Dans les placards de Simon, il n’y a presque plus rien à part des sachets de poudre, quelques barres nutritives et du café. Face à ce choix draconien, on ne peut s’empêcher de s’inquiéter pour sa santé. Simon affirme pourtant que tout va bien : « À mon dernier check-up, je n’avais aucune carence. J’ai un peu perdu en gras mais pas tant que ça en poids donc c’est parfait. » Pourtant, de nombreuses études prouvent que manger liquide provoque de graves problèmes de santé. En consommant seulement du liquide, vous ne mâchez plus, ce qui engendre de gros problèmes de digestion. Les dents ne sont plus sollicitées, ce qui risque de perturber le tube digestif. « Je n’ai pas l’impression d’avoir un de ces problèmes mais au début il faut avouer que j’avais du mal à chier.

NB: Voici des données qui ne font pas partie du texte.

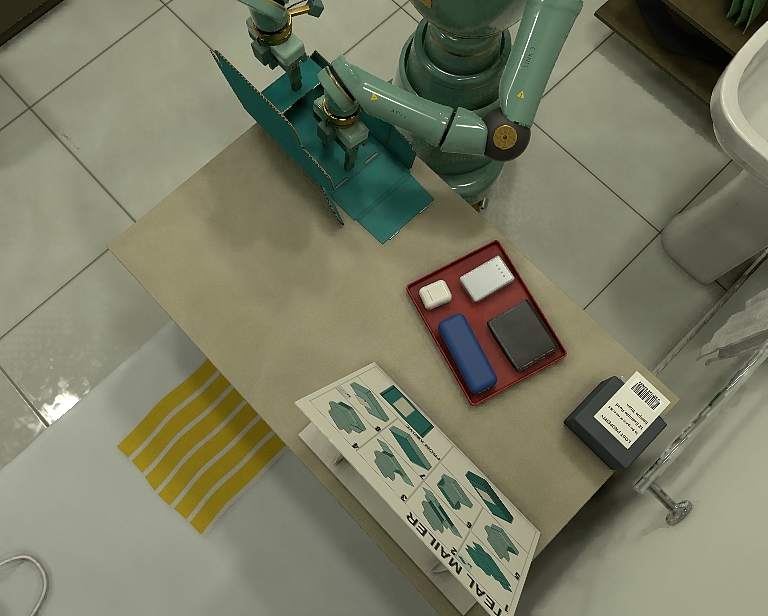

Mais mon organisme a fini par s’y faire » raconte-t-il. À force de boire de la smartfood toute la journée, Simon ne ressent plus la faim.
Le docteur Didier Chos appelle les consommateurs à se poser les bonnes questions : « Manger plusieurs fois par jour de la smartfood, qui plus en est sous forme de poudre, c’est perturber l’acte alimentaire en général et la sociabilité qui en découle. Lorsqu’on se nourrit exclusivement de ça, on devient forcément plus sédentaire, l’alimentation n’est plus réfléchie et bien sûr elle n’est plus diversifiée. Les gens se rassurent avec l’argumentaire qui affirme que c’est bon pour la santé mais on sait tous que ce genre d’alimentation n’est pas sain. » En effet, notre cerveau n’est pas fait pour toujours manger le même aliment. Si physiologiquement parlant, il est possible d’ingurgiter pendant plusieurs années des pâtes bolo, notre cerveau, lui, est calibré pour ne pas accepter une alimentation mono-ingrédient. Lorsque l’on ressent du dégoût ou de la lassitude pour un aliment, notre cerveau nous évite certaines maladies comme le jeûne du lapin qui affecte le foie et les reins et est provoqué par une absence de nutriments variés.

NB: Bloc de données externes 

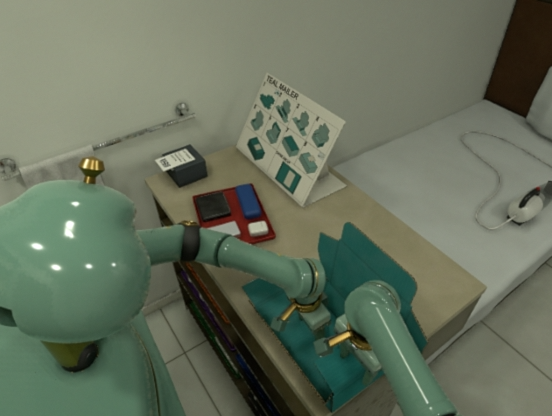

Pas de course, pas cuisine, pas de vaisselle, le gain de temps est effectivement considérable avec la smartfood. Mais faut-il pour autant oublier la différence entre manger et se nourrir ? Nous n’avons pas encore été obligés de quitter la planète Terre pour survivre dans l’espace et se nourrir d’aliments déshydratés alors autant apprécier ce burger à la pause dej’, même devant l’ordi. Tant pis pour la culture française, la santé ou les collègues.